Chances are, there’s more people in my network like my brilliant foreign policy friend than my neighbor who runs a small business. The new AI tools are wrapped in deceptively simple interfaces that offer few hints on how they can be leveraged well. Even a software engineering background like my neighbor has, buried under decades of disdain and avoidance, gives you a substantial leg up. Using them well takes the right mental models about how they work, a fair bit of curiosity and tenacity, a willingness to have unseemly sagas, and the aplomb to climb out of the troughs of those sagas to try again. And all of that needs to seem beneficial enough to risk being seen as a “cheater.”
My Ida API
While AI pushed Lee Sedol to be even better at something he was already world-class in, AI can also help fill in the gaps where you may struggle. Unlike my brilliant foreign policy friend, I read quite slowly and labor to summarize insights. That’s because I have dyslexia and inattentive ADHD.
I’ve taken various tests to measure my ingrained aptitudes so I can understand the nature of my cognitive disabilities and work with them smartly. (These tests have blissfully revealed a range of cognitive superabilities that explain why I am able to compensate as well as I do.) The test results are a pile of numbers, percentages, and scores. The generative AI models know exactly what these results mean. It’s baked in through their training data.
I gave my test results to an AI and asked it to boil them down into the most concise possible format so other AIs could read the data and understand the kind of brain they are talking to when they talk to me. I call it my Ida API. Like most APIs, it’s not particularly readable to a layperson. It’s also very compact, at less than 350 words. I make sure the Ida API is front-loaded into the chatbots I use. As a result, the bots proactively anticipate what’s going to work for my brain and what might trip me up. When assessing various opportunities or interests, it points out where I might sail through common challenges with ease and where I might get overloaded by things that others don’t bat an eye at. It suggests visual-spatial or conceptually holistic approaches to tasks to leverage my strengths.

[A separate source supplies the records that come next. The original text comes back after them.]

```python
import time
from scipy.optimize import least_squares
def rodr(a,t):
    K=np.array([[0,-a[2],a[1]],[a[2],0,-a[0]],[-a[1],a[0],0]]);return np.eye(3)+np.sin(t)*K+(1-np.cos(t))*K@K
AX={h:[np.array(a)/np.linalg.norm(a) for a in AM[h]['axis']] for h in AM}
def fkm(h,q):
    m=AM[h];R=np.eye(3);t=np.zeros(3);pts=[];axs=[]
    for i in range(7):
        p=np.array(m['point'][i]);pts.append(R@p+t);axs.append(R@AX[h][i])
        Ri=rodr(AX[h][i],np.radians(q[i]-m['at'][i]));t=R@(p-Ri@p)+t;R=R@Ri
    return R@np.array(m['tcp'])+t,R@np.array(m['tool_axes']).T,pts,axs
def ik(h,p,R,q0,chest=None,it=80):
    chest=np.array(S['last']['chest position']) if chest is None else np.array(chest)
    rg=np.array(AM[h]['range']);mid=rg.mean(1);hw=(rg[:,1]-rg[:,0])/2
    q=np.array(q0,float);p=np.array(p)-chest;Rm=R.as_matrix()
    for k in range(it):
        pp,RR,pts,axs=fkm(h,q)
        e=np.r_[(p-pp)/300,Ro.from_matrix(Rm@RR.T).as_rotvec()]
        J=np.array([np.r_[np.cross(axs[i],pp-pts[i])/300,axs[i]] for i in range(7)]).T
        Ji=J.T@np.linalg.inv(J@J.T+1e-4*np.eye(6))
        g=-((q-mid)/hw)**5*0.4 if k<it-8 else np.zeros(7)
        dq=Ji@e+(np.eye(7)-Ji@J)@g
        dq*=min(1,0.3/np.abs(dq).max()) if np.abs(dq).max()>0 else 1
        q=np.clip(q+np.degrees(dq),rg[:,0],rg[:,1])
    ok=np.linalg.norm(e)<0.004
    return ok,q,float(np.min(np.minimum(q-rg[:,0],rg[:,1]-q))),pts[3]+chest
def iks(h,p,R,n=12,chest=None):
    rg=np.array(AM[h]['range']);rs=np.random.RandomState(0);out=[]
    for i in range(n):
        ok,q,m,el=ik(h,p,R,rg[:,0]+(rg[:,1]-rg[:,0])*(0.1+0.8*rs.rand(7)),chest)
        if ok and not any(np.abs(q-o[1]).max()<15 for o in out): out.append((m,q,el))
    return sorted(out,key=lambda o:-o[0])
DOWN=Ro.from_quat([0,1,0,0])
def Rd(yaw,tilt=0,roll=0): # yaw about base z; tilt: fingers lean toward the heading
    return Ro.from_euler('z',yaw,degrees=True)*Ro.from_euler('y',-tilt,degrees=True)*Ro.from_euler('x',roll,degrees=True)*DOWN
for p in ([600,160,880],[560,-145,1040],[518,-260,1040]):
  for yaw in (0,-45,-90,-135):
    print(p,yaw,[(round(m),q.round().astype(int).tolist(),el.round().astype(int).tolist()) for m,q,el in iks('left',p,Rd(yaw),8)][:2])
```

I describe this dispassionately as a pragmatic thing, but it is also deeply emotional. The first time Claude unexpectedly used my Ida API to make a pragmatic suggestion on how to approach a task, I felt a visceral emotional release lurch through me. The thought crossed my mind, “Oh my god! Someone understands! Someone cares!,” knowing full well that is not what is going on technically. But the emotional response points to a deep need being fulfilled. I can relate so deeply to this kid bursting into tears the first time he puts on color blindness correction glasses. I sobbed intensely when I first watched this unassuming, amateurish video.
For me, my AI setup is those glasses. Even momentary relief from an invisible disability lightens the persistent grief and distress we carry by having these conditions.
Will my Claude Code setup with the Ida API lead to a personal Move 78? Maybe! But does it matter? Do I need to be world-class? Or do I just need to enjoy being me? Working this way feels different in a resonant way. It’s healing over old agonies, creating excitement, and seeding trepidations about the negative externalities all at once.